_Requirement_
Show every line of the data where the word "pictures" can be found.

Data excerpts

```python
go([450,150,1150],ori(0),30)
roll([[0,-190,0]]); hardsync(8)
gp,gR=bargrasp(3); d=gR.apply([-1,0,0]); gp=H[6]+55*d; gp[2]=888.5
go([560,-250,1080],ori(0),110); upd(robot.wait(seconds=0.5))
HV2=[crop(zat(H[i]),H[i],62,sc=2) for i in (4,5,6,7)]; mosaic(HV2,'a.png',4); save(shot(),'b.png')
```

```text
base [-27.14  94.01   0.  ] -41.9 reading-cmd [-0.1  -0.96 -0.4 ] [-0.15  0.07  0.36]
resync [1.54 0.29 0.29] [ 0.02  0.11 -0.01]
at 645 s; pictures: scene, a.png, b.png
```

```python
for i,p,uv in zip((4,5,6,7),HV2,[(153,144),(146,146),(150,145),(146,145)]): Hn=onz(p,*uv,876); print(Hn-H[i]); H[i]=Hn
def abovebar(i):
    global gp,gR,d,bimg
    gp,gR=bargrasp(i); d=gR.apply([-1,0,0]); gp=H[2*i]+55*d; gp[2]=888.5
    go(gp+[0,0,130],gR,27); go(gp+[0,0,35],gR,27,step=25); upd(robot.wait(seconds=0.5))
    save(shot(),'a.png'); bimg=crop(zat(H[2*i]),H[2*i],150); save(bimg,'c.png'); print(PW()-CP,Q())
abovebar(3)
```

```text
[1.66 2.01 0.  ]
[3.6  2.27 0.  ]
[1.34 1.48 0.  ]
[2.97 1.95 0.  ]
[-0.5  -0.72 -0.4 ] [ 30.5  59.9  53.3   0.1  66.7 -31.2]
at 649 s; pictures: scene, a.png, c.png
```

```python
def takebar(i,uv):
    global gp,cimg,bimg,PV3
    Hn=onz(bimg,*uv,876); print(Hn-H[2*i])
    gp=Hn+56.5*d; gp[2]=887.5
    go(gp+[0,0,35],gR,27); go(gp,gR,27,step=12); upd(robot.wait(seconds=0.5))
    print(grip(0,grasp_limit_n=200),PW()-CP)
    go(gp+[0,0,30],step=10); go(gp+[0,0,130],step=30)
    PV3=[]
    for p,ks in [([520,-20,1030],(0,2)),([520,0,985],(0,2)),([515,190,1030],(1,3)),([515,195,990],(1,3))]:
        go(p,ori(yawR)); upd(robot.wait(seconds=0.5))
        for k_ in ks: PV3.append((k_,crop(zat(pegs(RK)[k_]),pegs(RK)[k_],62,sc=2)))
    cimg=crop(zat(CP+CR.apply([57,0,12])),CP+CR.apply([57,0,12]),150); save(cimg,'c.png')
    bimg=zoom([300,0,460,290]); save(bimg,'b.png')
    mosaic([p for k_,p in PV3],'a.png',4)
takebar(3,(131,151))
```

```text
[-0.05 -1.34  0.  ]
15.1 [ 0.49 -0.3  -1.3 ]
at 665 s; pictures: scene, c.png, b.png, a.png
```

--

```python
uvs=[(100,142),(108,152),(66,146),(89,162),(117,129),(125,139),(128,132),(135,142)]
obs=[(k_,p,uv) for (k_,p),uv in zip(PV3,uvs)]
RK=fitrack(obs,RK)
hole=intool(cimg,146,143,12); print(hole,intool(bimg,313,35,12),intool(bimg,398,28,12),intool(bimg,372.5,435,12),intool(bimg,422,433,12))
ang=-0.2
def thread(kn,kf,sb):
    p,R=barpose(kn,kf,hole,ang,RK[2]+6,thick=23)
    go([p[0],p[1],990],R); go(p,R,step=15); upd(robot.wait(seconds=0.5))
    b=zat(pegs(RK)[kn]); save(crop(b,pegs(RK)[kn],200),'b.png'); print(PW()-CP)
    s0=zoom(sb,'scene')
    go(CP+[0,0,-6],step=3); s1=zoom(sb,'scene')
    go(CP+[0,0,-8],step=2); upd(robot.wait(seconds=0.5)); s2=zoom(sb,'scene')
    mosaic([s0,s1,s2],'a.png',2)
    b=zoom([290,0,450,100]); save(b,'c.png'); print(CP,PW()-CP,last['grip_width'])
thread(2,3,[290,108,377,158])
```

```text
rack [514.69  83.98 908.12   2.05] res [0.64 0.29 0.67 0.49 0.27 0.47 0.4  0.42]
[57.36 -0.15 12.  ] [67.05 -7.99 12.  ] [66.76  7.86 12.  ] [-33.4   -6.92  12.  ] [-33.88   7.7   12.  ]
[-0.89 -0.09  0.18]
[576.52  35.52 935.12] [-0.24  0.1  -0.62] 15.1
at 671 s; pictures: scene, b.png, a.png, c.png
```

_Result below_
at 645 s; pictures: scene, a.png, b.png
at 649 s; pictures: scene, a.png, c.png
at 665 s; pictures: scene, c.png, b.png, a.png
at 671 s; pictures: scene, b.png, a.png, c.png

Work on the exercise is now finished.